MALANG, Tugumalang.id – Nama Gianluca Pandeynuwu resmi diperkenalkan kepada publik sebagai rekrutan anyar Arema FC di jendela transfer paruh musim BRI Super League 2025/2026.
Didatangkan dari Persis Solo dengan status pinjaman, kiper berusia 28 tahun itu diharapkan bisa menjadi tembok kokoh di lini pertahanan Arema FC.

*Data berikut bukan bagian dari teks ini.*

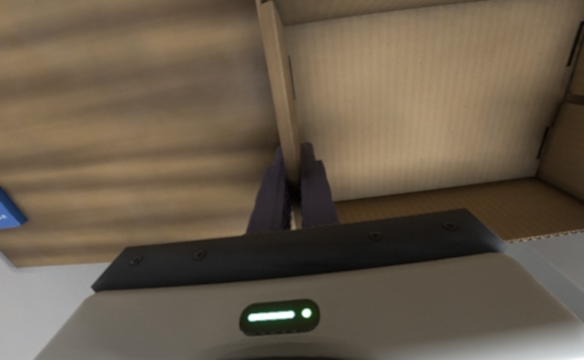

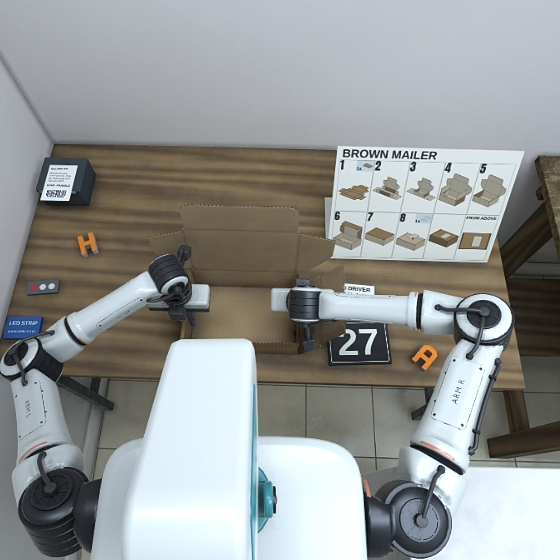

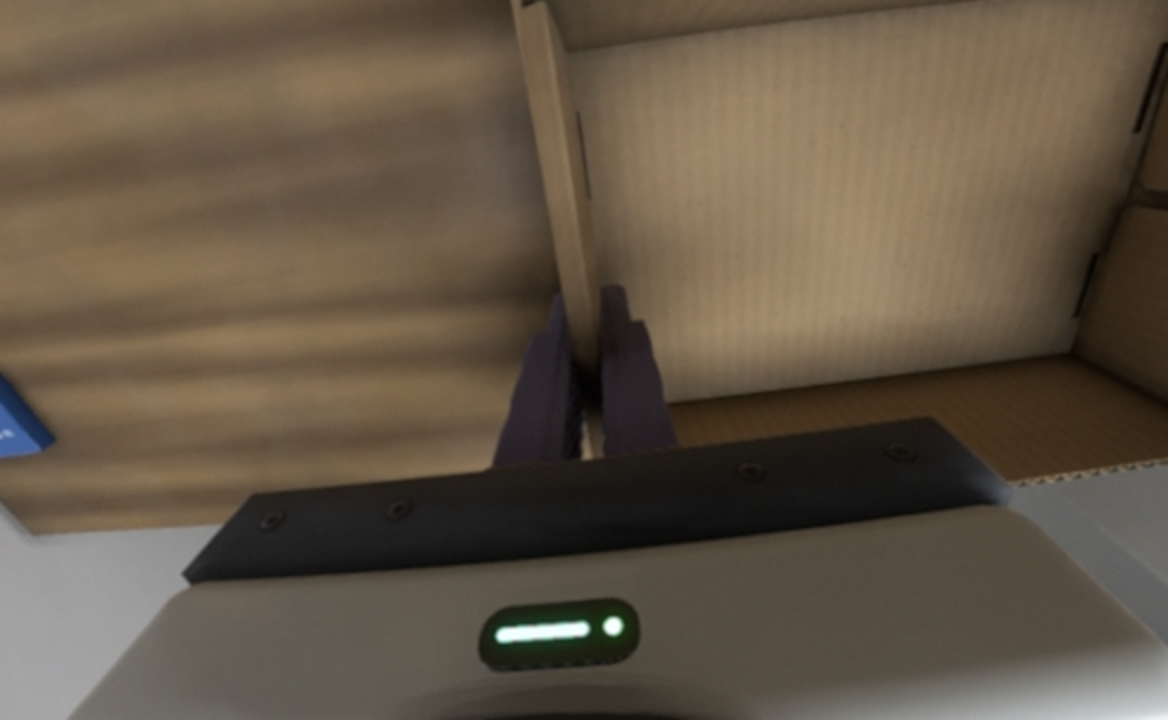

Melihat pengalamannya yang sempat membela Borneo FC dan Persis Solo, kehadiran Gianluca dirasa cocok sebagai deputi bagi kiper Arema yang lain yakni Adi Satriyo dan Lucas Frigeri.

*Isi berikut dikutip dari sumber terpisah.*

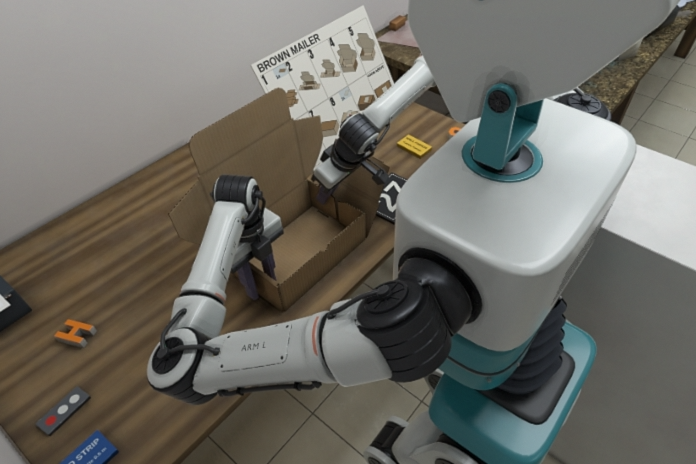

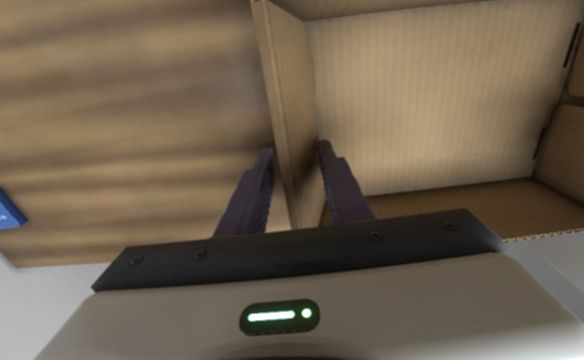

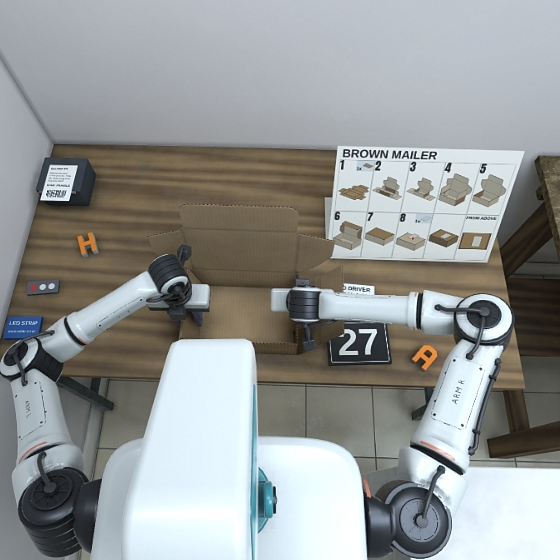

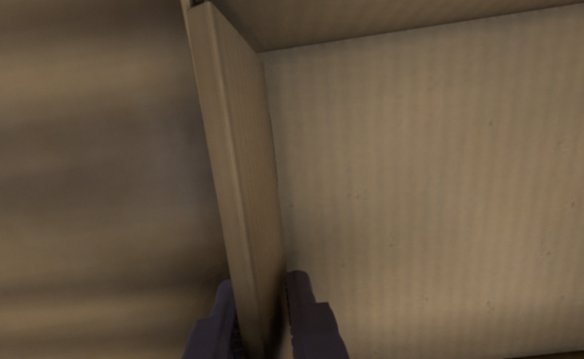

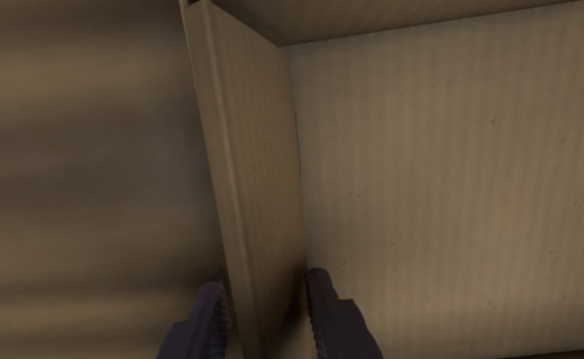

General Manager Arema FC, Yusrinal Fitriandi menjelaskan perekrutan kiper berusia 28 tahun itu tak lepas dari evaluasi bersama yang dilakukan tim pelatih dan manajemen.
Baca Juga: Jadwal Lengkap Putaran Kedua Arema FC BRI Super League 2025/2026
Lini pertahanan tim berjuluk Singo Edan ini memang terlihat rapuh dengan catatan 25 kali kebobolan, hadirnya Gianluca diharapkan bisa memperbaiki catatan minor tersebut.
“Tentu setelah evaluasi bersama jajaran pelatih, posisi penjaga gawang kami nilai masih membutuhkan tambahan untuk memperkuat lini pertahanan Arema FC. Kesepakatan ini terjadi setelah adanya komunikasi dan persetujuan antara kedua pihak, Arema FC dan Persis Solo,” ujar pria yang akrab disapa Inal itu dilansir dari laman resmi klub, Rabu (28/1/2026).
Ia berharap Gianluca bisa segera beradaptasi dengan tim dan menunjukkan performa terbaiknya di sisa kompetisi musim ini.
“Kami berharap selama berada di Arema FC, Gianluca bisa beradaptasi dengan baik, bersaing secara positif, dan mendapatkan menit bermain untuk memberikan kontribusi maksimal bagi tim,” jelasnya.
Baca Juga: Prediksi Susunan Pemain Dewa United vs Arema FC: Menanti Debut Punggawa Baru Singo Edan
Berikut ini beberapa fakta menarik rekrutan anyar Arema FC, Gianluca Pandeynuwu yang menarik untuk disimak Aremania dan Aremanita.
Fakta Menarik Rekrutan Anyar Arema FC Gianluca Pandeynuwu
1. Berada di Usia Matang sebagai Kiper
Gianluca Pandeynuwu lahir di Tomohon, Sulawesi Utara pada 9 November 1997 yang saat ini ia berusia 28 tahun. Usia yang cukup matang bagi seorang pesepakbola profesional.
Gianluca memiliki postur yang cukup ideal yakni 183 cm dan mendukung perannya sebagai penjaga gawang modern. Tidak hanya piawai dalam menghalau bola yang mengarah ke gawangnya, Gianluca juga memiliki kemampuan penguasan bola dengan baik dalam build up transisi permainan dari belakang ke depan.
2. Mengikuti Jejak Sang Ayah
Darah pesepakbola yang dimiliki Gianluca rupanya turun dari sang ayahanda yakni Hendra Pandeynuwu. Uniknya ayah dan anak ini bermain di posisi yang sama sebagai seorang penjaga gawang.
Hal ini menjadikannya pemain keturunan kiper profesional di keluarga sepak bola Indonesia. Gianluca mengawali karier sepakbolanya di Persminsel pada tahun 2013.
3. Karier Profesional Bersama Borneo FC
Nama Gianluca Pandeynuwu mulai dikenal publik pecinta sepak bola nasional, saat ia memulai karier profesionalnya bersama Borneo FC.
Namun, Gianluca tak langsung bergabung dengan tim senior melainkan dengan tim U-20 dan sempat dipinjamkan ke PSPS Riau pada 2017. Debut profesionalnya di Borneo FC pada 2018 melawan Perseru Serui, sejak saat itu ia mencatatkan 43 kali penampilan bersama Borneo FC sebelum hijrah ke Persis Solo pada 2022.
4. Memiliki Nilai Pasar Rp 2,61 Miliar
Mengutip dari laman Transfermarkt, Gianluca Pandeynuwu memiliki nilai pasar sebesar Rp 2,61 miliar. Sebelumnya nilai pasar tertinggi Gianluca di musim 2020/2021 sebesar Rp 3.04 miliar saat memperkuat Borneo FC dan di musim keduanya bersama Persis Solo.
Di putaran pertama musim ini, Gianluca jarang mendapatkan menit bermain yang cukup. Total ia membukukan tiga penampilan bersama Persis Solo dengan catatan tujuh kali kebobolan.